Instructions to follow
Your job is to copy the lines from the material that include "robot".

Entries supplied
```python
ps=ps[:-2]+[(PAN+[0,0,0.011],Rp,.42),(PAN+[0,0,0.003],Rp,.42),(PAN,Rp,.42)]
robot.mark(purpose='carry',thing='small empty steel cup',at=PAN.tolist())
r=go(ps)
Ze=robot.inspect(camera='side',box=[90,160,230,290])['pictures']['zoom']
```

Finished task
robot.mark(purpose='carry',thing='small empty steel cup',at=PAN.tolist())
Ze=robot.inspect(camera='side',box=[90,160,230,290])['pictures']['zoom']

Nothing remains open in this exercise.